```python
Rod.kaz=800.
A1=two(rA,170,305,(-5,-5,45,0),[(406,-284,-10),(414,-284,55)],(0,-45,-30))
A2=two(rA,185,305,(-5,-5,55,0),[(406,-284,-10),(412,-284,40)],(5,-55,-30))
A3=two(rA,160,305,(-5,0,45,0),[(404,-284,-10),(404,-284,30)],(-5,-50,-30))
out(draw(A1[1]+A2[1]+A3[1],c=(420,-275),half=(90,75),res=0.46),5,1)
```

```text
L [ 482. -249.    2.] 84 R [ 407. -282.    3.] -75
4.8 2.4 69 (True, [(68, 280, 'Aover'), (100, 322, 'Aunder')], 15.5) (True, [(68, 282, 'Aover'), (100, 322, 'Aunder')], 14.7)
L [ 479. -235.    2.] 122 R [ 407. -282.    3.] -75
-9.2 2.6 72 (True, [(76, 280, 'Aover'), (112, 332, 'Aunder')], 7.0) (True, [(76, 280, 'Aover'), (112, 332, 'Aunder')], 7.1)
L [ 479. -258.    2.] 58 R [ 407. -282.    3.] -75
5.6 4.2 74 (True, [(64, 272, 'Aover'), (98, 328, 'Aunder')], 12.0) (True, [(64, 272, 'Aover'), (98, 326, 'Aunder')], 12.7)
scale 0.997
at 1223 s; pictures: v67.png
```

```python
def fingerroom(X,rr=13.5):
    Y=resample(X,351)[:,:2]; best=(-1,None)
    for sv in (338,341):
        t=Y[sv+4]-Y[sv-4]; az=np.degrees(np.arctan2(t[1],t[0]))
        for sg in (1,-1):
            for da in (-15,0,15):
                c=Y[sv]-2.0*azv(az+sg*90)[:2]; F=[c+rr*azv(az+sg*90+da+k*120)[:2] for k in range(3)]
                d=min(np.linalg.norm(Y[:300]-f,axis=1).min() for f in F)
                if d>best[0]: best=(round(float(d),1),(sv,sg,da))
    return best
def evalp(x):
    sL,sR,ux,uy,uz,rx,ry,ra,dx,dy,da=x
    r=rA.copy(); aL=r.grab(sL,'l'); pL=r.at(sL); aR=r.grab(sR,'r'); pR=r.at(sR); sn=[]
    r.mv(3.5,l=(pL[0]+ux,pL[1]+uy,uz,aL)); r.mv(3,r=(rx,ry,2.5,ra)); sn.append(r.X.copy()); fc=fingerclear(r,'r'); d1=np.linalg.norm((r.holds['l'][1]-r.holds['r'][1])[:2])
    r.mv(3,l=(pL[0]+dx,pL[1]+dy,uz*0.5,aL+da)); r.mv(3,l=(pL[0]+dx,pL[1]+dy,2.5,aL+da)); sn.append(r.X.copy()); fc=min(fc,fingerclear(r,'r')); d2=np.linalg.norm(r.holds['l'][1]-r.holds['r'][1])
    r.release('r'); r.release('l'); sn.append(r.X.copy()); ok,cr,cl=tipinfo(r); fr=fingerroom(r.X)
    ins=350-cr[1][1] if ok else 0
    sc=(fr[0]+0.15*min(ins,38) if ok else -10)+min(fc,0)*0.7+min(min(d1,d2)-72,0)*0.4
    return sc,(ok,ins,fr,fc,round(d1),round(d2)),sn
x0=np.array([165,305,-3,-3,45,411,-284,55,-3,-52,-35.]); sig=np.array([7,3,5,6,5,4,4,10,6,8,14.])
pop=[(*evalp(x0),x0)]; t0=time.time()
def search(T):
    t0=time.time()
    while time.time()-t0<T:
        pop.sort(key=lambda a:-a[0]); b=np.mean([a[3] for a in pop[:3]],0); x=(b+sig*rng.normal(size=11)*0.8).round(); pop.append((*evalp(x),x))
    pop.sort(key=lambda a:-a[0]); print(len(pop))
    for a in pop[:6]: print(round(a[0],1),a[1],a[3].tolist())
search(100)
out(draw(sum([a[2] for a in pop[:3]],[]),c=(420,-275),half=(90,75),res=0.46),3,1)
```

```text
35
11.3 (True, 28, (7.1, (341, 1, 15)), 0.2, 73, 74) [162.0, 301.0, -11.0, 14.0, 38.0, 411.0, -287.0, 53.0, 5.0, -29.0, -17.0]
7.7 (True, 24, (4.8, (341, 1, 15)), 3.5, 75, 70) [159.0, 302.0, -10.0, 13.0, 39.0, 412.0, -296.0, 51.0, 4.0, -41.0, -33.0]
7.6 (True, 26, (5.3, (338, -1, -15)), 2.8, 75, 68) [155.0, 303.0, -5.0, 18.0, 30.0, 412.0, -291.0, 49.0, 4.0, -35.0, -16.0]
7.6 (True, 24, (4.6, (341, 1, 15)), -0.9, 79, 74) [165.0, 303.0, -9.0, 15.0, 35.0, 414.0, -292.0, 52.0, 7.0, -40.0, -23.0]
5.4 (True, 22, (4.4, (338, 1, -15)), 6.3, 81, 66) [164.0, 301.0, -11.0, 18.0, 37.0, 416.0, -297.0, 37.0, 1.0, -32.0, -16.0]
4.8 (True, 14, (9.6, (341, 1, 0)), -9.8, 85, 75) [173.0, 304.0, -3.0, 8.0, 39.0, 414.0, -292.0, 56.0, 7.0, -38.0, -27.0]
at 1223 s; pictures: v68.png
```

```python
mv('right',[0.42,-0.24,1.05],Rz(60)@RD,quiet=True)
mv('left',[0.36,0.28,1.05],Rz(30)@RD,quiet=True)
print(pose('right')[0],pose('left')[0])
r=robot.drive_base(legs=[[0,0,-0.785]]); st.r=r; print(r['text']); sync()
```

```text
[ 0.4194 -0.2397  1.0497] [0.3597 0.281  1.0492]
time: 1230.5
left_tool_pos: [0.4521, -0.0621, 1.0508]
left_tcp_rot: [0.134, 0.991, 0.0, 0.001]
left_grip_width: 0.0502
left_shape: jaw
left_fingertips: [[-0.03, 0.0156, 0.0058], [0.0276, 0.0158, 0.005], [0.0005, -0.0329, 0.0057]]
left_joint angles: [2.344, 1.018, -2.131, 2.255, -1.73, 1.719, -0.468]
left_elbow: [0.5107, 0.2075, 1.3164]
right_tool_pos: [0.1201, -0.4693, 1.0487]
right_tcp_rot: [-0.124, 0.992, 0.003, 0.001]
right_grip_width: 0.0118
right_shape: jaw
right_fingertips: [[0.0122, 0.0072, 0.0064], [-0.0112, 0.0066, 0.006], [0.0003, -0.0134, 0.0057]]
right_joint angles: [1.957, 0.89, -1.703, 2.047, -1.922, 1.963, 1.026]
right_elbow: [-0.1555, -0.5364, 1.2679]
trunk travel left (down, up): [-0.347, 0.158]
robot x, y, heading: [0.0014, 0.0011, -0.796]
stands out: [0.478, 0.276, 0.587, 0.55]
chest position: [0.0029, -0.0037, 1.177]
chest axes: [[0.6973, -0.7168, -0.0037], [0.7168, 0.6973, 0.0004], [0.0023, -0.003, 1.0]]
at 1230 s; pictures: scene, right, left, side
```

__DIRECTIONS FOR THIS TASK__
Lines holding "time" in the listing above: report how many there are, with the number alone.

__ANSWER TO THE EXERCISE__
4